Лабунский не то засмеялся, не то просто растянул рот в какую-то свирепую гримасу.

— Ч-черт… — нервно пожимая плечами, пробормотал он, — все вам знать надо. Зачем? Дело элементарное. Морали-то ведь нет…

— Что же есть?

— Кр-расота!

И он пошел со двора, слегка сгорбившись и меряя землю аршинными шагами.

Глава четырнадцатая

Восьмую армию возглавил военно-революционный комитет. Декреты Советского правительства о мире и о земле были встречены в войсках взрывом восторженной радости. Нельзя было теперь не видеть, что без пролетарской революции решения для этих вопросов не было. И вот решение пришло в молдаванскую деревню, распластанную на снегу и грязи, под полого сползавшим к мутному ручью полем, и деревня сделалась местом второго рождения для множества пришельцев, сохранивших под казенным шинельным сукном свою собственную живую душу. Однако вторично войти в жизнь, расположиться в ней по-хозяйски, по-свойски, можно было только дома — под Москвой, под Калугой, под Тверью. Солдаты рвались домой. Только и слышно было: «Когда же нам отправка-то будет?» Или: «Дома — жена, дети, — не щенята, чай!» Съедены консервы, пропал кукурузный хлеб. Сапоги раздрябли, как лаптищи в дождь. Но никто не обращал никакого внимания на эти печальные обстоятельства. Без хлеба, без сапог — домой! И Романюта, вдумчивый, степенный, осторожный солдат, был в совершенной власти таких же точно настроений. Он с удивлением вспоминал себя прежнего — под Перемышлем и после выздоровления от тяжкой раны, когда возвращался на фронт с упорным желанием бороться и победить для спасения своего дома, своей семьи. Вспоминал и дальнейшее — длинную полосу неудачных атак и отбитых штурмов, отходы, тяжкие арьергардные бои. Да, не прошло все это даром ни для Романюты, ни для его товарищей. Как Илье Муромцу, им нужно было коснуться родной земли, чтобы набраться новых сил для второй жизни. Романюта отлично понимал, что с ним происходит. Но объяснить, — даже самому себе объяснить это понятное, — он не умел. «Всякое у меня чувство выела… война эта!» — говорил он.

Роты, батальоны, полки исчезали с позиций. За ними снимались оставшиеся без прикрытия батареи. Эшелоны один за другим уходили в тыл. Вместе с людьми ехали в тыл пулеметы, винтовки и патроны.

Заусайлов чувствовал себя в отчаянном положении. Его главная беда заключалась в старой офицерской склонности, воспитанной поколениями, в глубоко укоренившейся привычке служить лицу, а не идее. Кончилась «служба государю», — осталась пустота. Он знал, что восстановить монархию невозможно; понимал, что новых династий уже не выбирают. «Искать смерти? — думал он, — подожду.
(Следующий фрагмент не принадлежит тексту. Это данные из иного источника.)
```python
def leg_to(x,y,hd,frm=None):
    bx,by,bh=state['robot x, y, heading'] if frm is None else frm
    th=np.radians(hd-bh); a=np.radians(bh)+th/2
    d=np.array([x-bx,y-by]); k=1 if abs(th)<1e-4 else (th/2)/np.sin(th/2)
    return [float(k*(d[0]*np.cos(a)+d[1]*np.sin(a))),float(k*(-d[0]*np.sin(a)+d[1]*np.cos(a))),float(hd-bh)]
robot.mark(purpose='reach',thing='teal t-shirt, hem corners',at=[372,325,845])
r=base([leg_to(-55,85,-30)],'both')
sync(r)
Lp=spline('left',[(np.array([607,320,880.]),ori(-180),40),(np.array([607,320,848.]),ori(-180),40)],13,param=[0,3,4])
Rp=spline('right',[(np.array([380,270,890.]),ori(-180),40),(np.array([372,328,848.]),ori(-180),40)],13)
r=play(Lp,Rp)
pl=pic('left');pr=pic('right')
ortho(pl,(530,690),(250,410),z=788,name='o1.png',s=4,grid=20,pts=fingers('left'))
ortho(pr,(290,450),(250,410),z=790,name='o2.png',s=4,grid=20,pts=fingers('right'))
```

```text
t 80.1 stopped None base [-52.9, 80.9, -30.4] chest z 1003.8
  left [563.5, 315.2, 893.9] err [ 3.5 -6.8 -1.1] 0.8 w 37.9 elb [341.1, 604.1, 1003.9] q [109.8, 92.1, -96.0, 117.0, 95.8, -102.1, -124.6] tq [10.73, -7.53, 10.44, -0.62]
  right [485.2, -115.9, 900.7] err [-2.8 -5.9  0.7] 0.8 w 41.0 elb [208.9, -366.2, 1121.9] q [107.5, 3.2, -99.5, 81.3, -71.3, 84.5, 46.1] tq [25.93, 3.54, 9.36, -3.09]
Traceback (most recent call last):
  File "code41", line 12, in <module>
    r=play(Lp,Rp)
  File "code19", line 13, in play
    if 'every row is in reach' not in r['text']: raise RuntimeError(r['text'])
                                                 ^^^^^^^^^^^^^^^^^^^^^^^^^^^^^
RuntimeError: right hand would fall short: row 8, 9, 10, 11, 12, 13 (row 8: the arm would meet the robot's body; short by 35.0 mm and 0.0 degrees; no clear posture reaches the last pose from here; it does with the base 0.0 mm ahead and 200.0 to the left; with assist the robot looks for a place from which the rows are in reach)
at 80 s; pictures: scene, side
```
Но и жить-то этак — лишнее». На руках у него оставалось немалое полковое имущество: несколько сот тысяч денег, около тысячи комплектов прекрасного обмундирования, вагон чая, вагон сахара, несколько автомобилей, аппарат Юза, радиостанция с ее начальником, штабс-капитаном Печенеговым.

После несчастной истории, приключившейся с беднягой искровиком накануне войны в Бресте, он так и не оправился. У Печенегова был до пришибленности смирный вид. О чем бы ни случалось ему заговаривать, скверная тема о шпионаже, шпионах и их горькой судьбе как бы сама собой, с роковой неизбежностью, подвертывалась ему под язык. Еще когда полком командовал Азанчеев, изловили шпиона и привели в полк. Точных доказательств вины не было — подозрений много. Азанчеев приказал расстрелять этого сомнительного человека для острастки холостыми патронами. Поставили. Скомандовали. Но стрелять не пришлось, так как шпион уже лежал на земле мертвый. Он умер перед залпом, сердце его разорвалось от страха. Это происшествие доконало Печенегова. Ужас не отходил от него ни на шаг днем; а ночью наваливался и душил, заставляя спросонья кричать благим матом. «Мало вам, капитан, соли на хвост сыпали!» — с нескрываемым презрением говорил ему Заусайлов.